According to its executives, DealerTrack maintains lending information for dealers, which it updates daily. Dealers have access through the DealerTrack Web site to current rates and lending programs, payment calculators, product comparisons, and customer loan balances.

"This venture creates an exciting opportunity for three industry leaders in auto finance to join forces, leveraging their individual strengths to enhance the total package being offered to dealers," said Michael R. Barrington, chief executive officer of Fort Worth, Tex.-based AmeriCredit.

Mr. Buchan predicted DealerTrack would become profitable "very quickly."

Chase Auto Finance, a division of J.P. Morgan Chase & Co., is among the largest bank originators of auto loans and leases in the United States. Chase, which works through a network of 9,600 auto dealers, originates approximately $1 billion of auto loans and leases monthly, and has more than $24 billion of receivables in its auto finance portfolio.

AmeriCredit, the largest independent auto finance company in the United States, had an auto loan portfolio worth $8.2 billion at the end of 2000.

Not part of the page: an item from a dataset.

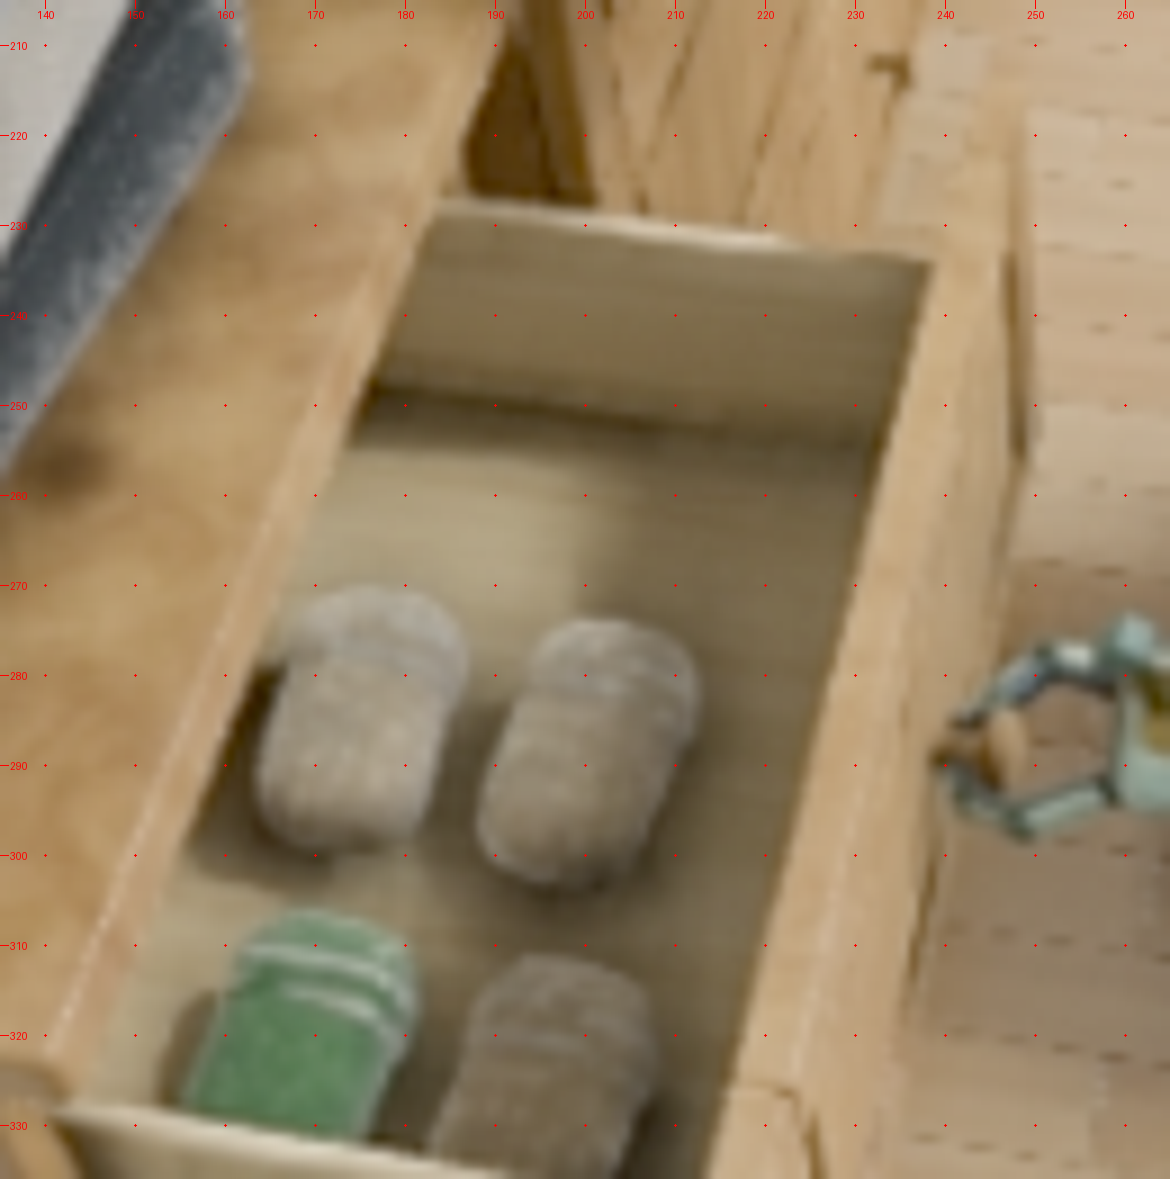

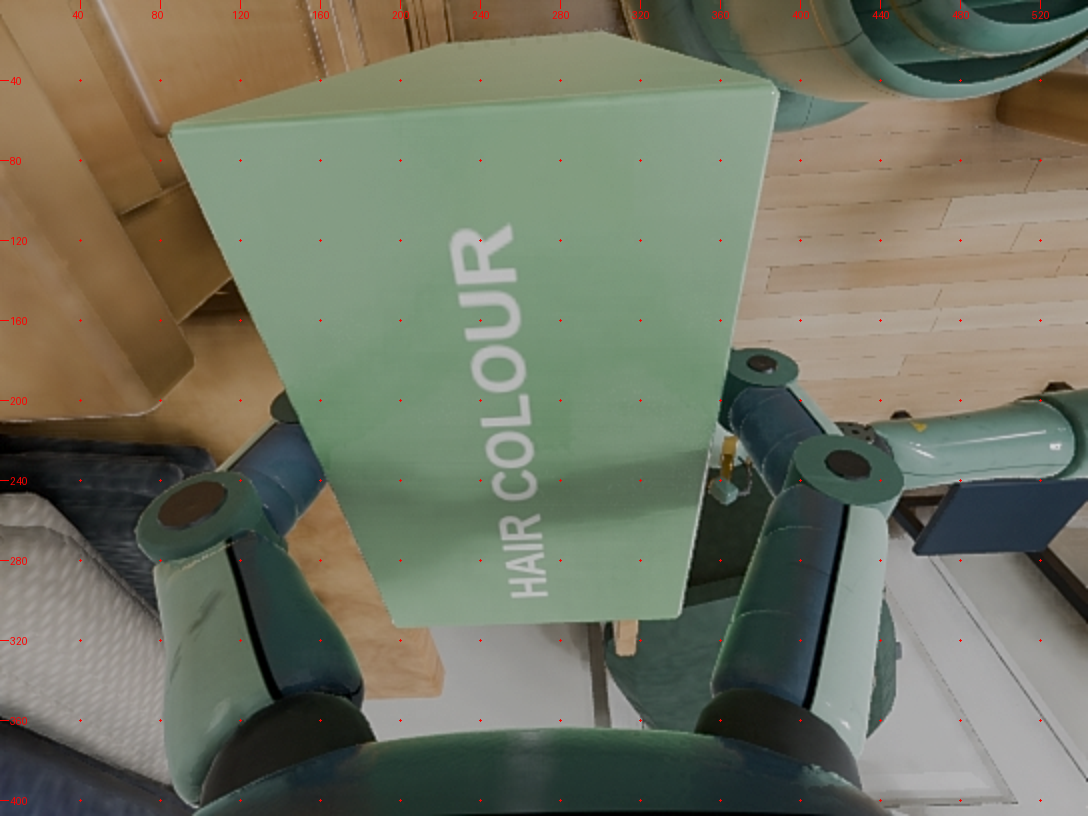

DealerTrack is talking to 10 regional banks about joining the network, Mr. Buchan said, and at least six of them will be on the system in the second quarter.

Paul Taylor, chief economist for the National Automobile Dealers Association in McLean, Va., said automating the lending process will allow DealerTrack's member banks to compete more effectively with the financing arms of manufacturing companies like GMAC and the credit arms of Ford and Chrysler. The automakers have had privileged status in financing because of their closeness to the point of sale, he said, and the price incentives they give customers for buying their products.

DealerTrack will put banks "in serious contention for a range of business with dealerships, and give them the same efficiencies that the financing arms of manufacturing companies have," he said. "It is important that [DealerTrack] is emulating the range of services and the efficiency of services coming from the financing arms of manufacturing companies. They've put some big players together, and a range of players that can met the needs of non-A-credit car buyers."

Nancy Bush, a senior vice president and bank analyst with Prudential Securities in New York, said that for years, banks have "forfeited the bulk of the auto lending market to the financing arms of manufacturing companies." These, she said, "lend much more advantageous rates because they want the customer to buy their car."

Ms. Bush said that DealerTrack "might allow banks to compete a little more effectively by pooling their resources in a business that no one can be significant in all by themselves." The added volume that automation will drive to banks, and lower operating costs from operating as a consortium, will make targeting auto loans more cost-effective for banks, she said.

DealerTrack will face another short-term challenge in that, lately, the auto leasing business - also being targeted by DealerTrack - has been a sore spot for some banks, said Ms. Bush. Once embraced as a reliable source of interest income and fee revenue, auto leasing has suffered recently from sharply declining used-car prices.

"The used car markets have been so soft because so much steel has been put on the roads and so many cars have been leased in the last few years," she said. "So many have come off-lease all at the same time that the residual values have just plummeted because there is so much supply."

Problems with auto leasing began about three years ago, and since then, the business has suffered from a drop in the value of residuals - the worth of a used car when the consumer's lease contract expires. Several factors have contributed to this, including the rising popularity of shorter-term lease contracts, which created more turnover and a glut of used cars on the market, and waning popularity for sports utility vehicles, a product segment that consumers financed heavily with leases.